P.S. I exaggerated the "prior experience" on the resume... slightly. Although I've seen "stock boy" as "relevant experience" for a geology position. Simply amazing. And then there's my favorite: the only contact information -- I swear I am not making this up -- was something like "RedHotTangerine69@AOL." I might have the number wrong, but not by much. We set a time to conduct a phone interview, just to see if it was a (900) number or something, but she didn't bother to answer. How do you leave a message for someone like that?
Kirth Gersen |
Cell phone talkers that pull out in front of you and almost kill everybody. Cell phone talkers in the left lane going 45. Cell phone talkers that ask you for directions, or something, and continue with their cell phone conversation, expecting you to stand by for their innane prattling ass. People who call me, on my cellphone, trying to sell me stuff. People who call me on my cellphone looking for Richard Cole. Debt collectors (who I marginally consider people) who call me on my cellphone...
6. Cell phones.
mwbeeler |
10. People who can’t hit the bowl / urinal with a stream of urine.

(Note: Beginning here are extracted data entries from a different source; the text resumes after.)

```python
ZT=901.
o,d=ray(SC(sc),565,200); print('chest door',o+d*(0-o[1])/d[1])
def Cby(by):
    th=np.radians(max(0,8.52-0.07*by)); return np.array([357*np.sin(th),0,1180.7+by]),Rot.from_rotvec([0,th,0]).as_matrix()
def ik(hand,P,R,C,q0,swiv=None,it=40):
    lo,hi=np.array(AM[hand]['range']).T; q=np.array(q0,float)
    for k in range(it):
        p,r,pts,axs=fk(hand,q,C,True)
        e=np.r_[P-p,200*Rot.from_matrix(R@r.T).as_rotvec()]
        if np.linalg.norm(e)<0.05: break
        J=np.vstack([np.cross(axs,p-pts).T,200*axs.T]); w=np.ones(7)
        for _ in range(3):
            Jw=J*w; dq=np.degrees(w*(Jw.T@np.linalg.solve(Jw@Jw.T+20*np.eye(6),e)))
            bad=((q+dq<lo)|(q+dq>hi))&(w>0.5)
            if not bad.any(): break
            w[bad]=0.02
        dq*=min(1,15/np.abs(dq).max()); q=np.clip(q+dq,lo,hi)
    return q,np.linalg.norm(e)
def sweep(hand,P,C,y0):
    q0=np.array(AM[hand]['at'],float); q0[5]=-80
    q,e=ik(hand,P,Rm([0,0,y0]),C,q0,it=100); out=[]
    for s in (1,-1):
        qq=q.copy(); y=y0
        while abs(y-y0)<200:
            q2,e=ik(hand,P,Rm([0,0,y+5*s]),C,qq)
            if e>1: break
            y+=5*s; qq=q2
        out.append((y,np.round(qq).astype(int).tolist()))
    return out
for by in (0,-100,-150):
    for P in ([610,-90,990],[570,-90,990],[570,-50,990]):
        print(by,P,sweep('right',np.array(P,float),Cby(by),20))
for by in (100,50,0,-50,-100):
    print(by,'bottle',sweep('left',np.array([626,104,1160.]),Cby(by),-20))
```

9. People who leave water / blood / misc. fluids all over the counters.
8. Public restroom graffiti artists.
7. People who don’t flush after using the toilet.
6. People who attempt to flush non-flushable objects.
5. People who stop up the toilet and then run away.
4. People who talk in restrooms.
3. People who go out of their way to make eye contact in restrooms.
2. Lack of infant changing facilities in men’s restrooms.
1. People who don’t wash their hands after using the restroom.